Monday, November 23, 2015

Refugees from Class War


“For the vineyard of the Lord of hosts is the house of Israel, and the people of Judah are God’s pleasant planting; God expected justice, but saw bloodshed; righteousness, but heard a cry! Ah, you who join house to house, who add field to field, until there is room for no one but you, and you are left to live alone in the midst of the land!” (Isaiah 5:7-8).

This morning as I walked through the living room of Manna House, Bert stopped me and said, “We are refugees, refugees from class war.” The house was packed with people, as was the front yard. A steady wind intensified the morning cold. Guests from the streets wrapped their hands around their recently filled coffee cups, trying to get warmth back into frozen fingers. Last week a guest told me, “We’re refugees from Mississippi.” Another guest responded, “I’m a refugee from Arkansas.”
                Later in the morning, still thinking about refugees, I asked a guest where he was from. “Eritrea,” he said, “I couldn’t live there anymore.” According to Human Rights Watch, the Eritrea government's human rights record is one of the worst in the world. Over the years we have had refugees from Mexico and Vietnam, and perhaps other countries. Still most of the refugees at Manna House are “internal refugees” from right here in the U.S.A.
                Neither Bert nor the other guests I talked with begrudged admitting refugees from Syria. They just wanted to make clear they knew the suffering of refugees. They, too, had to move because life was no longer tenable where they were. Sometimes it was job loss. Sometimes violence or the threat of violence. They, too, faced suspicion and even hatred and harassment as they sought to find a new place to live. They, too, know what it is like to be unwanted. They, too, have experienced relying upon the hospitality of others in order to survive.
                In the past week, as the debate about lettering Syrian refugees enter the U.S. has raged, some who oppose letting them in have claimed the U.S. should first take care of the homeless, especially homeless veterans. I have my doubts that those making that claim have actually ever really cared about people on the streets or veterans. I think that way because it was mostly Republican leadership rejecting admitting the Syrian refugees, and their record on providing services to people experiencing homelessness, including homeless veterans, is not exactly laudable. They also lead the charge for cutting any “welfare” programs, including social security.
                Bert, I think, got it right. He and others who come to Manna House are refugees from class war. The prophet Isaiah, saw class war as waged by the wealthy upon the poor as a rejection of God. Wealth which God intended to be distributed justly ended up in the hands of a few. In this class war, Manna House is a refugee center. Shelters are refugee camps. Class war (and so often joined with race war) drives people out of homes and into the streets. And then once in the streets, the powers that be see “the homeless” as a threat. So laws are passed against “aggressive panhandling,” and “urban camping” or “climbing a park structure” (the charge for sleeping on a park bench).
                How to respond to refugees?

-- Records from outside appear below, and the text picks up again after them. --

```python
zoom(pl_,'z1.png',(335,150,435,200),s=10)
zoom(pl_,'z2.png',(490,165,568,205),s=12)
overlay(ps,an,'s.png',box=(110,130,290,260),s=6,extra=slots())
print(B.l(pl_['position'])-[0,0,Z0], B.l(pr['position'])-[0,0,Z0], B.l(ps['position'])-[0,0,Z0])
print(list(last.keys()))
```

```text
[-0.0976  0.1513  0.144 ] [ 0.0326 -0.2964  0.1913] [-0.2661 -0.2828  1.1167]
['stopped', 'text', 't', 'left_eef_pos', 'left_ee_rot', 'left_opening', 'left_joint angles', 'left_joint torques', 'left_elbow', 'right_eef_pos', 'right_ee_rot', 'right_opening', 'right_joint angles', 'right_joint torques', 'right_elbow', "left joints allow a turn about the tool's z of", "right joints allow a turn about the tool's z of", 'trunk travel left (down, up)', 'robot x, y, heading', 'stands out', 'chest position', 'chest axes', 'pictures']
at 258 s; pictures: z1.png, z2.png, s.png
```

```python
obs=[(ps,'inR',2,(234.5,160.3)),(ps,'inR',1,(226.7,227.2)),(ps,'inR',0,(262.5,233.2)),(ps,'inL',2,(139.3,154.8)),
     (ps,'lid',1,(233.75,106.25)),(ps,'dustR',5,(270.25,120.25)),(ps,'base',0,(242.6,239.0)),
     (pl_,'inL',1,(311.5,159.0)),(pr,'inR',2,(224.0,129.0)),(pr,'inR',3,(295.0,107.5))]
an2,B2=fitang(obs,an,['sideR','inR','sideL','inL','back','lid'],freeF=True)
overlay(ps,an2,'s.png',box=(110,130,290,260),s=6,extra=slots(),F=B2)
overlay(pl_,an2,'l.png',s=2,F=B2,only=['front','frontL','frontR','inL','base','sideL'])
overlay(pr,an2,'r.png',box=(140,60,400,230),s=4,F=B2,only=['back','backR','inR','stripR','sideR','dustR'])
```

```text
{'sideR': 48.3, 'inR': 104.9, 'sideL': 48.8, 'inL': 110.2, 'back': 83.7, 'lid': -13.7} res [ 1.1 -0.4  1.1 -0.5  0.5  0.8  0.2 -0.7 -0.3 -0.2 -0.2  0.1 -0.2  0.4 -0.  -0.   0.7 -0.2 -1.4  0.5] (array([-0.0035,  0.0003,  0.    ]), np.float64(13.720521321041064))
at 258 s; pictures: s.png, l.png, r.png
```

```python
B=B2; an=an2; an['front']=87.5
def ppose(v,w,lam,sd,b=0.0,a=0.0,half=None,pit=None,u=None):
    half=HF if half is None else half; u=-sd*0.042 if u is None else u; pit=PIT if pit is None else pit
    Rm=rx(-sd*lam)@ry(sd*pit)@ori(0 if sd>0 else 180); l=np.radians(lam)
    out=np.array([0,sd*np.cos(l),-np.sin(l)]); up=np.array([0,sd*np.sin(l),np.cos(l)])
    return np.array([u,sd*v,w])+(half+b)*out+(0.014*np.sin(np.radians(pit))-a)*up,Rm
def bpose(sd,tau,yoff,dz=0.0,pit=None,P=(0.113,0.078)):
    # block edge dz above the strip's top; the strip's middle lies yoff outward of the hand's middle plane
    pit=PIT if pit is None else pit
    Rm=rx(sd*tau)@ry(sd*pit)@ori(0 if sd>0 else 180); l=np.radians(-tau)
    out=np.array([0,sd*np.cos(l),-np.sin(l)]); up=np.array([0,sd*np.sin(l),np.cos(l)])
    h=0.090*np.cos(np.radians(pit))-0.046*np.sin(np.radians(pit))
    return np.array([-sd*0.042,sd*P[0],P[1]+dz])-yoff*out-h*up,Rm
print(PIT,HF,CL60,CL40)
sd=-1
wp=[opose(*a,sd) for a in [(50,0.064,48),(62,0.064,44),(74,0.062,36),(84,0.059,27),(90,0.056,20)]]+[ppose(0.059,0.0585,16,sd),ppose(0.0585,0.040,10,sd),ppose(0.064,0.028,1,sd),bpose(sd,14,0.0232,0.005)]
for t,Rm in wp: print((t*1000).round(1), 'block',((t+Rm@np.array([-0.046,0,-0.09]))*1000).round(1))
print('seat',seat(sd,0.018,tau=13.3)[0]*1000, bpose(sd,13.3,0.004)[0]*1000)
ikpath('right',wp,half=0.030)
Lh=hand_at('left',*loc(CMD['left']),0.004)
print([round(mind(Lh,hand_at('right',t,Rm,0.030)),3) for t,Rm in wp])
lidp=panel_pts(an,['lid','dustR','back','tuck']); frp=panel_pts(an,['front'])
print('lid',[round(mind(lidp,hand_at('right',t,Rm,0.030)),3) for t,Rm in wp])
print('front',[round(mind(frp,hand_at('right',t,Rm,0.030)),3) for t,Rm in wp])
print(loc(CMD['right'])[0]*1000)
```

Prophets like Isaiah knew the God of the Exodus. This God stood first with slaves, and then with refugees from slavery, and finally reminded them once they had their own land, “You shall neither wrong strangers, nor oppress them: for you were strangers in the land of Egypt” (Exodus 21:23). And then Jesus took it a step further. He urged his disciples to feed the hungry, give drink to the thirsty, clothing to the naked, welcome to the stranger, and visit those sick or imprisoned. Remember, he said, “Whatever you do unto the least of these you do unto me” (Matthew 25:40, 45).

                I am grateful Bert made the connection this morning between Manna House and refugees, and between refugees here and those coming from Syria. The clear commitment biblically is to welcome refugees, wherever they come from. And why? Not only does God say so, but God stands in the midst of those refugees and identifies with them. God promises to be present when refugees are welcomed. That is a mighty joyous promise to stand on.

Tuesday, November 17, 2015

Hospitality is Dangerous

Hospitality is Dangerous

                She was dancing in the living room of Manna House. It was Christmas a few years back. We had music and she took the floor. As she rhythmically moved about, a knife fell from somewhere in her clothing and clattered upon the floor. In a graceful move she bent low, scooped it up and put it back in her clothing and kept dancing.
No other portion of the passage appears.